Electricity is widely used around 80% of the world. Electricity theft has dangerous effects on utilities in terms of power efficiency and costs billions of dollars per annum. The enhancement of the traditional grids gave rise to smart grids that enable one to resolve the dilemma of electricity theft detection (ETD) using an extensive amount of data formulated by smart meters. This data are used by power utilities to examine the consumption behaviors of consumers and to decide whether the consumer is an electricity thief or benign. However, the traditional data-driven methods for ETD have poor detection performances due to the high-dimensional imbalanced data and their limited ETD capability. In this paper, we present a new class balancing mechanism based on the interquartile minority oversampling technique and a combined ETD model to overcome the shortcomings of conventional approaches. The combined ETD model is composed of long short-term memory (LSTM), UNet and adaptive boosting (Adaboost), and termed LSTM–UNet–Adaboost.

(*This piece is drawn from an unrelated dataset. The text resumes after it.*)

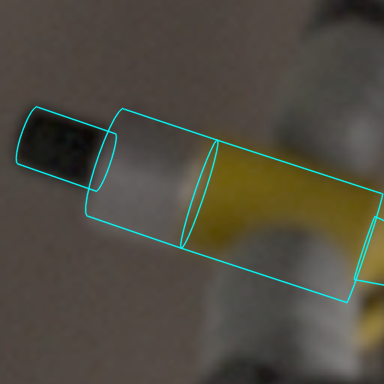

In this regard, LSTM–UNet–Adaboost combines the advantages of deep learning (LSTM-UNet) along with ensemble learning (Adaboost) for ETD. Moreover, the performance of the proposed LSTM–UNet–Adaboost scheme was simulated and evaluated over the real-time smart meter dataset given by the State Grid Corporation of China. The simulations were conducted using the most appropriate performance indicators, such as area under the curve, precision, recall and F1 measure. The proposed solution obtained the highest results as compared to the existing benchmark schemes in terms of selected performance measures. More specifically, it achieved the detection rate of 0.92, which was the highest among existing benchmark schemes, such as logistic regression, support vector machine and random under-sampling boosting technique. Therefore, the simulation outcomes validate that the proposed LSTM–UNet–Adaboost model surpasses other traditional methods in terms of ETD and is more acceptable for real-time practices.

Suggested Citation

  • Zeeshan Aslam & Nadeem Javaid & Ashfaq Ahmad & Abrar Ahmed & Sardar Muhammad Gulfam, 2020. "A Combined Deep Learning and Ensemble Learning Methodology to Avoid Electricity Theft in Smart Grids," Energies, MDPI, vol. 13(21), pages 1-24, October.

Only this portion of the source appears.